During World War One Dobson served with the Artists' Rifles. Prior to the war Dobson worked primarily as a painter, and his first solo exhibition held at the Chenil Galleryin London, in 1914, consisted of paintings and drawings. However, following the war he switched almost exclusively to sculpture and subsequently established a reputation as one of Britain's leading figurative and portrait sculptors. With Wyndham Lewis, William Roberts and Edward Wadsworth, he was a member of the short-lived Group X and exhibited with them in London in 1920. During the 1930s Dobson also worked as an advertising and textile designer. He designed advertising material for Shell and B.P., including a lorry bill/poster, 'The Giant, Cerne Abbas' (1931) for Shell, and a press advertisement for B.P. Plus (1932). His textiles fall mainly into two distinct categories: those commissioned and manufactured by Allan Walton Textiles in the early 1930s, and hand-blocked fabrics designed by Dobson and printed by his wife, Caroline Mary Dobson (née Bussell, 1904-1989), which were produced later in the decade. During World War Two, Dobson received official commissions for drawings and portrait busts of Admiral Sir William Milbourne James KCB (1941) and Chief Petty Officer Harris John Whitehorne DSM (1941).
Dobson began exhibiting at the Royal Academy in London in 1933 and continued to do so frequently until 1964, the year after his death. He also exhibited at Agnew & Sons Gallery, Brook Street Art Gallery, Arthur Tooth & Sons Gallery, Cooling & Sons Gallery, Goupil Gallery, Leicester Galleries, New English Art Club, Redfern Gallery, Royal Institute of Painters in Water Colours, and at the Royal Society of Painters in Water Colours in London; Walker Art Gallery in Liverpool; Royal Scottish Academy in Edinburgh; and at the Royal Hibernian Academy in Dublin.

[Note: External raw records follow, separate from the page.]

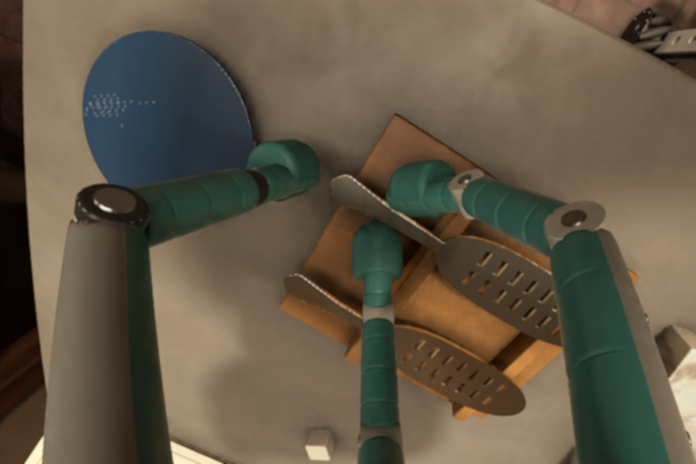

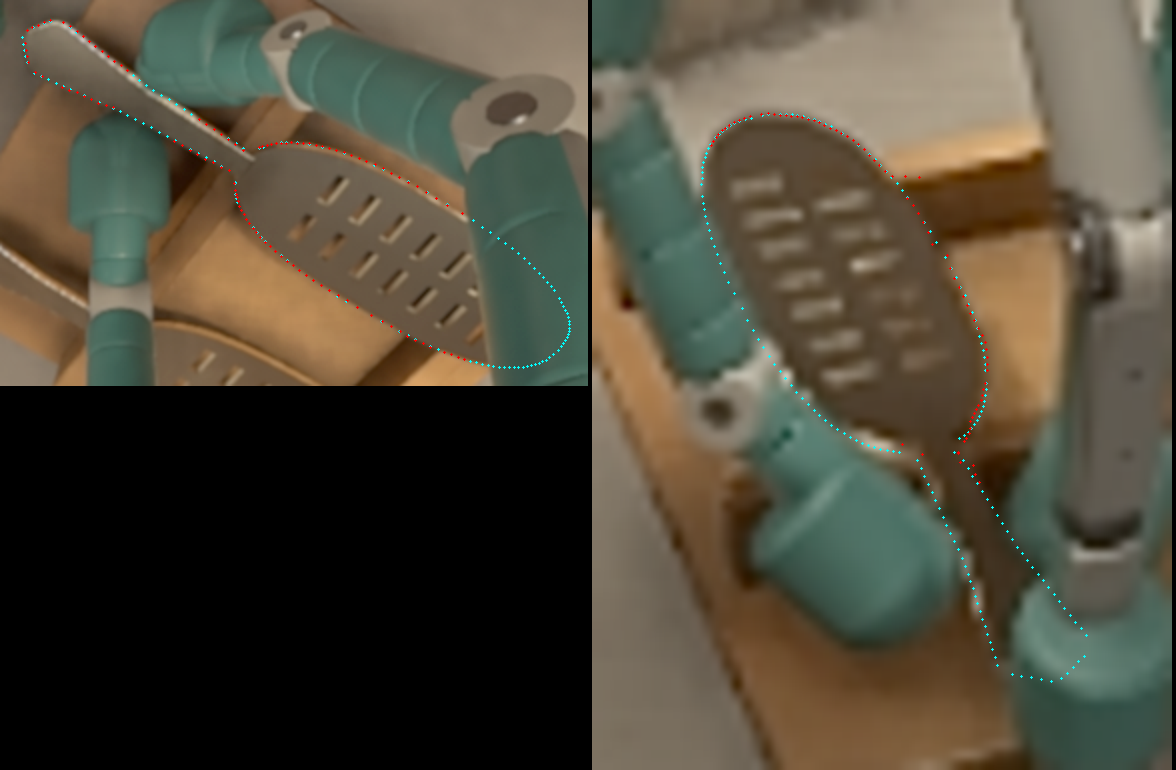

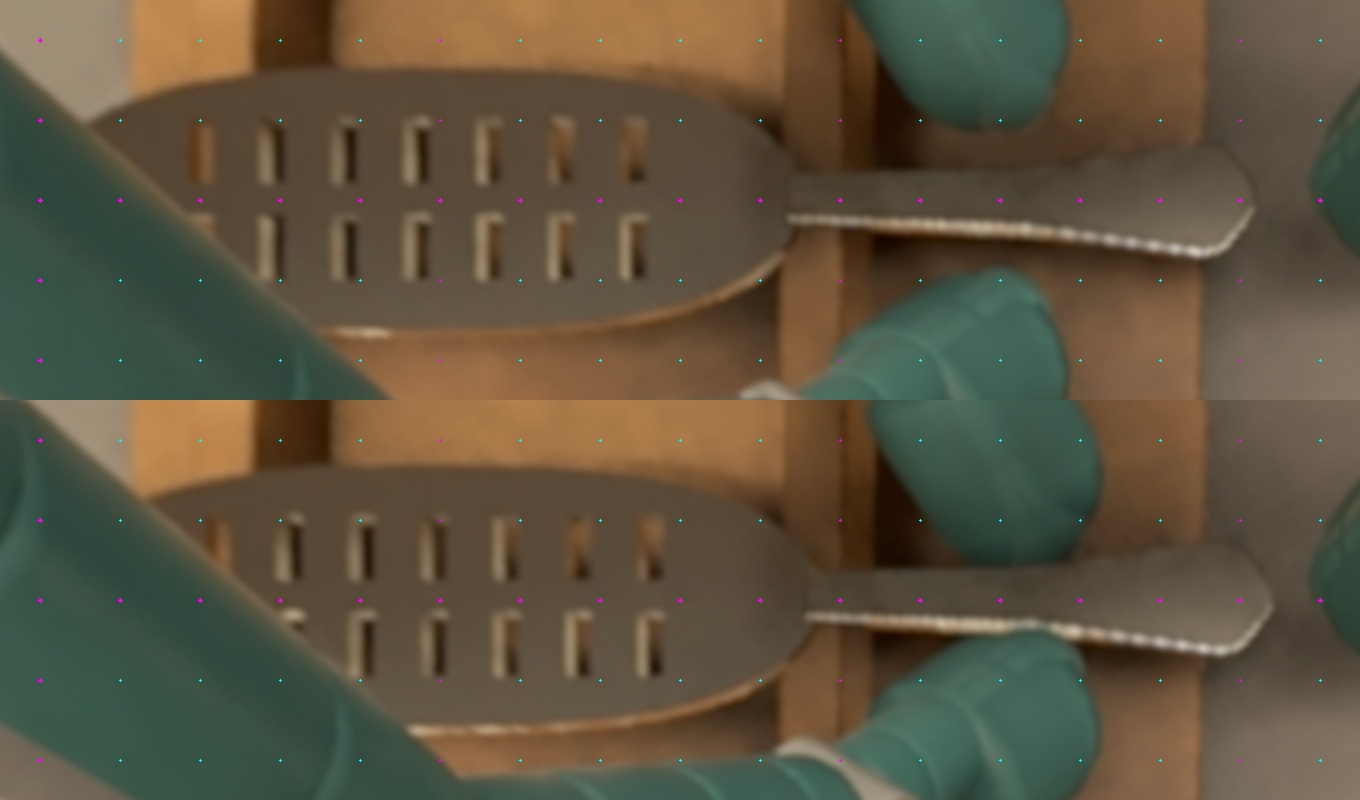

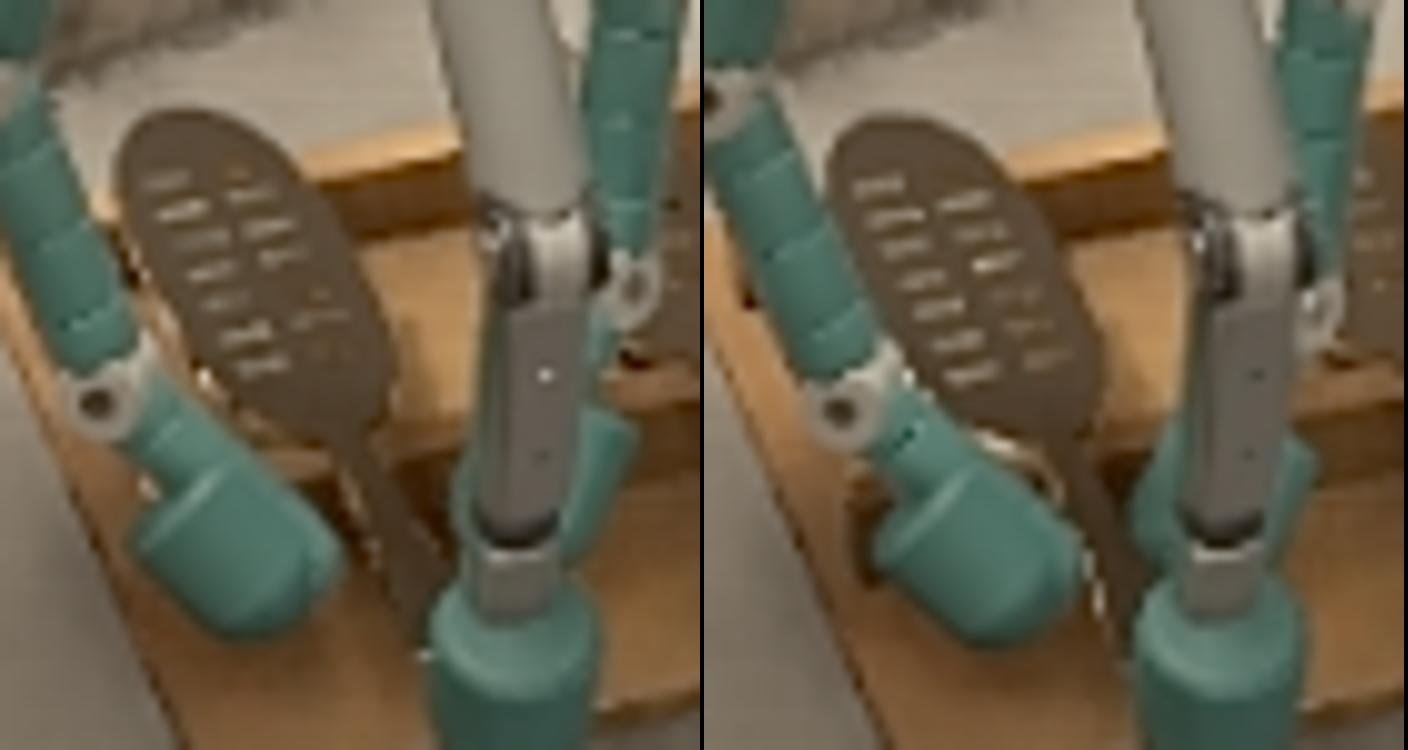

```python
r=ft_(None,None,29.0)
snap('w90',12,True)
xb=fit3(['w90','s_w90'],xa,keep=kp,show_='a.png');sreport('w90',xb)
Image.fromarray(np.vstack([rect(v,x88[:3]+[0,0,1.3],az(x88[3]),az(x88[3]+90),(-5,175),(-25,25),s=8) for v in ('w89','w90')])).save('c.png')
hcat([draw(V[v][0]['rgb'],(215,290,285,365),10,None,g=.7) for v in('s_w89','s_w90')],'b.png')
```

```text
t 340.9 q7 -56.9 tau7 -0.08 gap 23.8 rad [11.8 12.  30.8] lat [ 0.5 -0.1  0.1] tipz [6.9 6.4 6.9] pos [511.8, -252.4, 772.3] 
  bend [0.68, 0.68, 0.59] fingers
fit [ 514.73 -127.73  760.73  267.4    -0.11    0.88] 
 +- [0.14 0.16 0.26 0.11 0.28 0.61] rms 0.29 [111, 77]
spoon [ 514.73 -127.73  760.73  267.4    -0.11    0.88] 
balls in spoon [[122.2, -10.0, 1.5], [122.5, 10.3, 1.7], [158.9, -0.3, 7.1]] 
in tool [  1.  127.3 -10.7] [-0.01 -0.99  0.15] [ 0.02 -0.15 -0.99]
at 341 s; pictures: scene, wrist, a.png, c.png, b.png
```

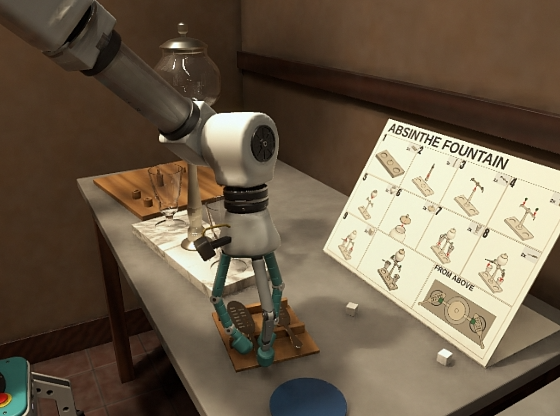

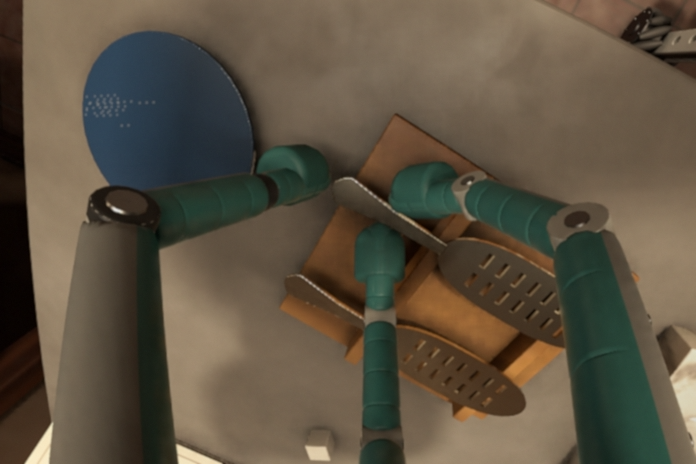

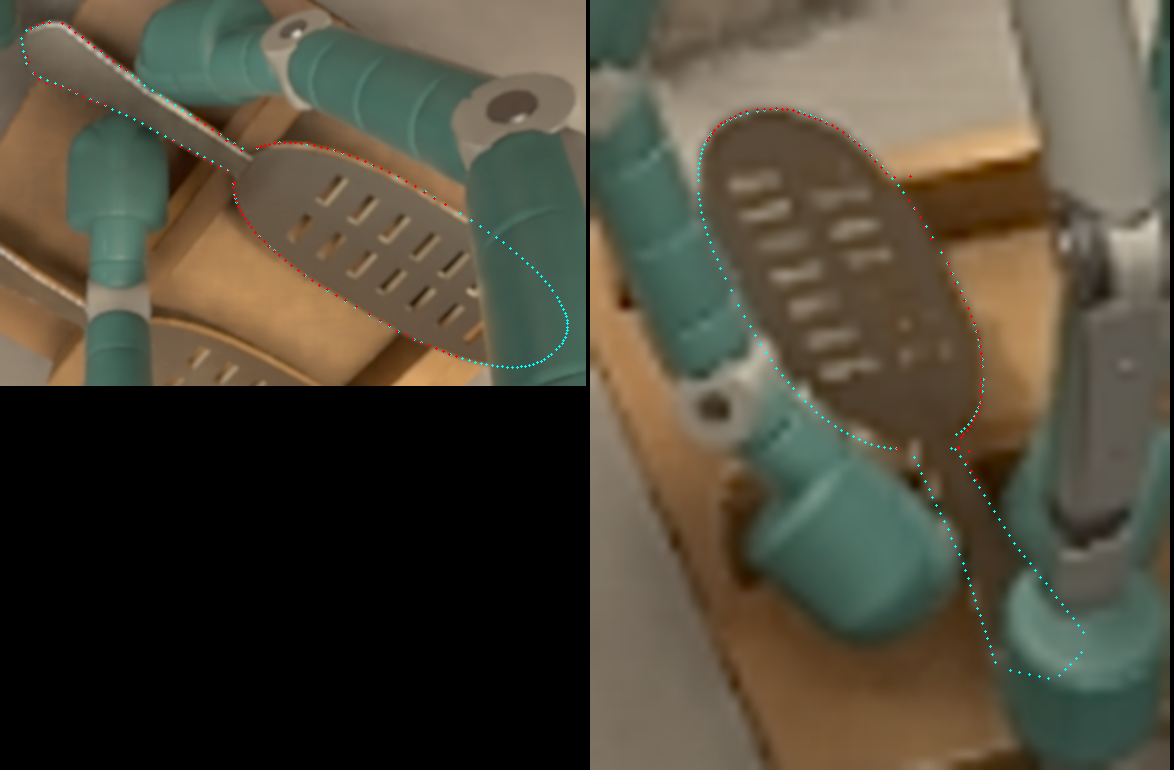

Between 1946 and 1953 Dobson was Professor of Sculpture at the Royal College of Art in London. He was elected an Associate of the Royal Academy (ARA) in 1942; a Royal Academician (RA) in 1953. He was also elected a member of the London Group in 1922 and was its President from 1924 to 1926.
Notable among Dobson's commissions were the 'Woman and Fish' and 'London Pride' sculptures for the Festival of Britain (1951); an engraved glass goblet entitled ‘The Wave’ for Steuben (1954); a statuette for the Evening Standard drama awards (1955); and a clock for the façade of Sir Albert Richardson's Bracken House in Cannon Street, London (1959). He also made the backdrop for the first performance of William Walton's Façade at the Aeolian Hall in London, on 12 June 1923.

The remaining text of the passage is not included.